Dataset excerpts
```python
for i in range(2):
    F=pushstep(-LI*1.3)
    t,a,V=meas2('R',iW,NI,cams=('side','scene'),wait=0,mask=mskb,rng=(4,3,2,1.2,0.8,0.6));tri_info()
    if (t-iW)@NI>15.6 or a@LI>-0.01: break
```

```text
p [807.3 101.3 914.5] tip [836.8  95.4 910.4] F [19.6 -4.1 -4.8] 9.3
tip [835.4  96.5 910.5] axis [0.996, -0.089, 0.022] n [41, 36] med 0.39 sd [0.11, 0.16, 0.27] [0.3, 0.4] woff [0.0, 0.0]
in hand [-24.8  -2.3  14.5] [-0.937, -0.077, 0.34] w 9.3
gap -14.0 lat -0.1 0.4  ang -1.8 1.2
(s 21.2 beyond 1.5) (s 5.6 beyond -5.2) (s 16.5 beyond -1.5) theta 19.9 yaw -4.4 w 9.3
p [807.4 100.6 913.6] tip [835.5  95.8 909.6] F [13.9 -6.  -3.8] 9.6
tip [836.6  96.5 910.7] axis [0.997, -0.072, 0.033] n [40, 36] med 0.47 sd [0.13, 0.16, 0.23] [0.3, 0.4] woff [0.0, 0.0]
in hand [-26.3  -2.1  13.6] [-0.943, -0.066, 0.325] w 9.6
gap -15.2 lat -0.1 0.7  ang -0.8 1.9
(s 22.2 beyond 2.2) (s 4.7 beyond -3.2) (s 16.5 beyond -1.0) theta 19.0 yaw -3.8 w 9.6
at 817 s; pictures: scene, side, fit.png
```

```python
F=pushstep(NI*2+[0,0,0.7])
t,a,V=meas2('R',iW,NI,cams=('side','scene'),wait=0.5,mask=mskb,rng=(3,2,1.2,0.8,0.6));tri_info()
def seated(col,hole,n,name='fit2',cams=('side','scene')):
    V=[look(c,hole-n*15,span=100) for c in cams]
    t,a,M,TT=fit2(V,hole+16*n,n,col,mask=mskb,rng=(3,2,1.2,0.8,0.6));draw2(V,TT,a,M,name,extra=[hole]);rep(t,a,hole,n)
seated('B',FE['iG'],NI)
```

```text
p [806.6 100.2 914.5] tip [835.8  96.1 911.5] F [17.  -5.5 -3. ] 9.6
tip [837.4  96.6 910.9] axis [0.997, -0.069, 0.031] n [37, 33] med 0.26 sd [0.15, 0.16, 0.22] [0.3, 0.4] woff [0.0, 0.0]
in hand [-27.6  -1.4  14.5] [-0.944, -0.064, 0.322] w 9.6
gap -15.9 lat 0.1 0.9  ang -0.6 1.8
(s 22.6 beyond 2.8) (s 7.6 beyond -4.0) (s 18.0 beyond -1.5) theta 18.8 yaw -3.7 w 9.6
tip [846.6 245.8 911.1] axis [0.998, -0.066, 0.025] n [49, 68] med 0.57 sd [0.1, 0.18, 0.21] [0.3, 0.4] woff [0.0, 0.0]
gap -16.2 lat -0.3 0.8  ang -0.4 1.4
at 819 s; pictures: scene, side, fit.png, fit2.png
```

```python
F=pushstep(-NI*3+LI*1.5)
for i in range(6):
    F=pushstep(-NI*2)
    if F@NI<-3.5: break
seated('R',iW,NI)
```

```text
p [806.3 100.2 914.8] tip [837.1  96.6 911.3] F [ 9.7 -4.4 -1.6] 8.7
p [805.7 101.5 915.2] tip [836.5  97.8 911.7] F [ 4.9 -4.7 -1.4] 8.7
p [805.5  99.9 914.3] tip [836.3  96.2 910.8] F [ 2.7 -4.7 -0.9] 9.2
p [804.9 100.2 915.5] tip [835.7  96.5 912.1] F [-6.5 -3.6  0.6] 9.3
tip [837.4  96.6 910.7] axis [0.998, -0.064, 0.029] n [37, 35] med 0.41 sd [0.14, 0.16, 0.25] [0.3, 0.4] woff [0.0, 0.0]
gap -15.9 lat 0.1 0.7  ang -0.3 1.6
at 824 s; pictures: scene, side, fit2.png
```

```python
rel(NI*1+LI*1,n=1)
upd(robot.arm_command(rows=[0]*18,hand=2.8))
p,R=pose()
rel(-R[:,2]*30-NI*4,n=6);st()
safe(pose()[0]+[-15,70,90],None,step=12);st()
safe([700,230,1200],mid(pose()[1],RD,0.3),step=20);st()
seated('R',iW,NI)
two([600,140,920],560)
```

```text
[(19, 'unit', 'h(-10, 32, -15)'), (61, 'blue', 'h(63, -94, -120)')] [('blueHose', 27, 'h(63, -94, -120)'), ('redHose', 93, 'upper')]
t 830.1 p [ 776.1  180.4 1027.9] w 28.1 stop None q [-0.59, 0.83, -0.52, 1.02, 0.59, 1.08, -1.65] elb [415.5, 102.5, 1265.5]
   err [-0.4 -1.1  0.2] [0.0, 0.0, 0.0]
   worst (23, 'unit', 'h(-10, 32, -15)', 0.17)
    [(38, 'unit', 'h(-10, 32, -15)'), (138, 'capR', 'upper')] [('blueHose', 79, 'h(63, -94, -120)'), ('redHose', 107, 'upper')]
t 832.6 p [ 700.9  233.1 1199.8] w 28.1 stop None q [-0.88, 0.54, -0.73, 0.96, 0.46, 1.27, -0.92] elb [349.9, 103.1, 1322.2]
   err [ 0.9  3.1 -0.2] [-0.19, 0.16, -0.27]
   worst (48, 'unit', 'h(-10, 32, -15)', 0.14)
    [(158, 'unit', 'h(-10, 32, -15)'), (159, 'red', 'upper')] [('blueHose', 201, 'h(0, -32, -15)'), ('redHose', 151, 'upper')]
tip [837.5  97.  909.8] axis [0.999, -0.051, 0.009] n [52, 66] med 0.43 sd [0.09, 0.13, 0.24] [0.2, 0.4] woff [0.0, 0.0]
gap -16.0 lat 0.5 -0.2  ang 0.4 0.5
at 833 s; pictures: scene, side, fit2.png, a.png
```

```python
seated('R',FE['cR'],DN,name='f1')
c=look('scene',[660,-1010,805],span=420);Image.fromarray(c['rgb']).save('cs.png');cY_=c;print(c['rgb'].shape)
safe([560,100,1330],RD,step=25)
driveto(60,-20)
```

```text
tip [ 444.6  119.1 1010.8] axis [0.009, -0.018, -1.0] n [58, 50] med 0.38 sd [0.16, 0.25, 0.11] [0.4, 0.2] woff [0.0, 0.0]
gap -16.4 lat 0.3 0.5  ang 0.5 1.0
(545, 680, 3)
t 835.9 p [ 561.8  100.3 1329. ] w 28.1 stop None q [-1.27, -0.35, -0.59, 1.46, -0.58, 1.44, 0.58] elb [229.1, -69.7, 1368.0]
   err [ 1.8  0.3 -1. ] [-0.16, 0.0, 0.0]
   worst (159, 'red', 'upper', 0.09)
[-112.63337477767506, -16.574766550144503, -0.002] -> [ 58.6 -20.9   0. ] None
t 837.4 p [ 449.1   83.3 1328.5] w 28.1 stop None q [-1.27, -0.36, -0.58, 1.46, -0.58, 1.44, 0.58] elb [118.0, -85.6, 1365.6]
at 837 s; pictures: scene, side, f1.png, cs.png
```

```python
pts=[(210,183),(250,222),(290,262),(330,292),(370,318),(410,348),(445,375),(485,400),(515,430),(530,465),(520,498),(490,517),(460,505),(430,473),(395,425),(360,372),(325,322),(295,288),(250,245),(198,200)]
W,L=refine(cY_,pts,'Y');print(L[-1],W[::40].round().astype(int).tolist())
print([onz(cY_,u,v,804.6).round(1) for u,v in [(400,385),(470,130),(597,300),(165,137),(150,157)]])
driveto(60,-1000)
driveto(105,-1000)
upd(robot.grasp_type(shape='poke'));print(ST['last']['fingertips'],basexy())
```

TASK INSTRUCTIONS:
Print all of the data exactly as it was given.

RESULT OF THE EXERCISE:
```python
for i in range(2):
    F=pushstep(-LI*1.3)
    t,a,V=meas2('R',iW,NI,cams=('side','scene'),wait=0,mask=mskb,rng=(4,3,2,1.2,0.8,0.6));tri_info()
    if (t-iW)@NI>15.6 or a@LI>-0.01: break
```

```text
p [807.3 101.3 914.5] tip [836.8  95.4 910.4] F [19.6 -4.1 -4.8] 9.3
tip [835.4  96.5 910.5] axis [0.996, -0.089, 0.022] n [41, 36] med 0.39 sd [0.11, 0.16, 0.27] [0.3, 0.4] woff [0.0, 0.0]
in hand [-24.8  -2.3  14.5] [-0.937, -0.077, 0.34] w 9.3
gap -14.0 lat -0.1 0.4  ang -1.8 1.2
(s 21.2 beyond 1.5) (s 5.6 beyond -5.2) (s 16.5 beyond -1.5) theta 19.9 yaw -4.4 w 9.3
p [807.4 100.6 913.6] tip [835.5  95.8 909.6] F [13.9 -6.  -3.8] 9.6
tip [836.6  96.5 910.7] axis [0.997, -0.072, 0.033] n [40, 36] med 0.47 sd [0.13, 0.16, 0.23] [0.3, 0.4] woff [0.0, 0.0]
in hand [-26.3  -2.1  13.6] [-0.943, -0.066, 0.325] w 9.6
gap -15.2 lat -0.1 0.7  ang -0.8 1.9
(s 22.2 beyond 2.2) (s 4.7 beyond -3.2) (s 16.5 beyond -1.0) theta 19.0 yaw -3.8 w 9.6
at 817 s; pictures: scene, side, fit.png
```

```python
F=pushstep(NI*2+[0,0,0.7])
t,a,V=meas2('R',iW,NI,cams=('side','scene'),wait=0.5,mask=mskb,rng=(3,2,1.2,0.8,0.6));tri_info()
def seated(col,hole,n,name='fit2',cams=('side','scene')):
    V=[look(c,hole-n*15,span=100) for c in cams]
    t,a,M,TT=fit2(V,hole+16*n,n,col,mask=mskb,rng=(3,2,1.2,0.8,0.6));draw2(V,TT,a,M,name,extra=[hole]);rep(t,a,hole,n)
seated('B',FE['iG'],NI)
```

```text
p [806.6 100.2 914.5] tip [835.8  96.1 911.5] F [17.  -5.5 -3. ] 9.6
tip [837.4  96.6 910.9] axis [0.997, -0.069, 0.031] n [37, 33] med 0.26 sd [0.15, 0.16, 0.22] [0.3, 0.4] woff [0.0, 0.0]
in hand [-27.6  -1.4  14.5] [-0.944, -0.064, 0.322] w 9.6
gap -15.9 lat 0.1 0.9  ang -0.6 1.8
(s 22.6 beyond 2.8) (s 7.6 beyond -4.0) (s 18.0 beyond -1.5) theta 18.8 yaw -3.7 w 9.6
tip [846.6 245.8 911.1] axis [0.998, -0.066, 0.025] n [49, 68] med 0.57 sd [0.1, 0.18, 0.21] [0.3, 0.4] woff [0.0, 0.0]
gap -16.2 lat -0.3 0.8  ang -0.4 1.4
at 819 s; pictures: scene, side, fit.png, fit2.png
```

```python
F=pushstep(-NI*3+LI*1.5)
for i in range(6):
    F=pushstep(-NI*2)
    if F@NI<-3.5: break
seated('R',iW,NI)
```

```text
p [806.3 100.2 914.8] tip [837.1  96.6 911.3] F [ 9.7 -4.4 -1.6] 8.7
p [805.7 101.5 915.2] tip [836.5  97.8 911.7] F [ 4.9 -4.7 -1.4] 8.7
p [805.5  99.9 914.3] tip [836.3  96.2 910.8] F [ 2.7 -4.7 -0.9] 9.2
p [804.9 100.2 915.5] tip [835.7  96.5 912.1] F [-6.5 -3.6  0.6] 9.3
tip [837.4  96.6 910.7] axis [0.998, -0.064, 0.029] n [37, 35] med 0.41 sd [0.14, 0.16, 0.25] [0.3, 0.4] woff [0.0, 0.0]
gap -15.9 lat 0.1 0.7  ang -0.3 1.6
at 824 s; pictures: scene, side, fit2.png
```

```python
rel(NI*1+LI*1,n=1)
upd(robot.arm_command(rows=[0]*18,hand=2.8))
p,R=pose()
rel(-R[:,2]*30-NI*4,n=6);st()
safe(pose()[0]+[-15,70,90],None,step=12);st()
safe([700,230,1200],mid(pose()[1],RD,0.3),step=20);st()
seated('R',iW,NI)
two([600,140,920],560)
```

```text
[(19, 'unit', 'h(-10, 32, -15)'), (61, 'blue', 'h(63, -94, -120)')] [('blueHose', 27, 'h(63, -94, -120)'), ('redHose', 93, 'upper')]
t 830.1 p [ 776.1  180.4 1027.9] w 28.1 stop None q [-0.59, 0.83, -0.52, 1.02, 0.59, 1.08, -1.65] elb [415.5, 102.5, 1265.5]
   err [-0.4 -1.1  0.2] [0.0, 0.0, 0.0]
   worst (23, 'unit', 'h(-10, 32, -15)', 0.17)
    [(38, 'unit', 'h(-10, 32, -15)'), (138, 'capR', 'upper')] [('blueHose', 79, 'h(63, -94, -120)'), ('redHose', 107, 'upper')]
t 832.6 p [ 700.9  233.1 1199.8] w 28.1 stop None q [-0.88, 0.54, -0.73, 0.96, 0.46, 1.27, -0.92] elb [349.9, 103.1, 1322.2]
   err [ 0.9  3.1 -0.2] [-0.19, 0.16, -0.27]
   worst (48, 'unit', 'h(-10, 32, -15)', 0.14)
    [(158, 'unit', 'h(-10, 32, -15)'), (159, 'red', 'upper')] [('blueHose', 201, 'h(0, -32, -15)'), ('redHose', 151, 'upper')]
tip [837.5  97.  909.8] axis [0.999, -0.051, 0.009] n [52, 66] med 0.43 sd [0.09, 0.13, 0.24] [0.2, 0.4] woff [0.0, 0.0]
gap -16.0 lat 0.5 -0.2  ang 0.4 0.5
at 833 s; pictures: scene, side, fit2.png, a.png
```

```python
seated('R',FE['cR'],DN,name='f1')
c=look('scene',[660,-1010,805],span=420);Image.fromarray(c['rgb']).save('cs.png');cY_=c;print(c['rgb'].shape)
safe([560,100,1330],RD,step=25)
driveto(60,-20)
```

```text
tip [ 444.6  119.1 1010.8] axis [0.009, -0.018, -1.0] n [58, 50] med 0.38 sd [0.16, 0.25, 0.11] [0.4, 0.2] woff [0.0, 0.0]
gap -16.4 lat 0.3 0.5  ang 0.5 1.0
(545, 680, 3)
t 835.9 p [ 561.8  100.3 1329. ] w 28.1 stop None q [-1.27, -0.35, -0.59, 1.46, -0.58, 1.44, 0.58] elb [229.1, -69.7, 1368.0]
   err [ 1.8  0.3 -1. ] [-0.16, 0.0, 0.0]
   worst (159, 'red', 'upper', 0.09)
[-112.63337477767506, -16.574766550144503, -0.002] -> [ 58.6 -20.9   0. ] None
t 837.4 p [ 449.1   83.3 1328.5] w 28.1 stop None q [-1.27, -0.36, -0.58, 1.46, -0.58, 1.44, 0.58] elb [118.0, -85.6, 1365.6]
at 837 s; pictures: scene, side, f1.png, cs.png
```

```python
pts=[(210,183),(250,222),(290,262),(330,292),(370,318),(410,348),(445,375),(485,400),(515,430),(530,465),(520,498),(490,517),(460,505),(430,473),(395,425),(360,372),(325,322),(295,288),(250,245),(198,200)]
W,L=refine(cY_,pts,'Y');print(L[-1],W[::40].round().astype(int).tolist())
print([onz(cY_,u,v,804.6).round(1) for u,v in [(400,385),(470,130),(597,300),(165,137),(150,157)]])
driveto(60,-1000)
driveto(105,-1000)
upd(robot.grasp_type(shape='poke'));print(ST['last']['fingertips'],basexy())
```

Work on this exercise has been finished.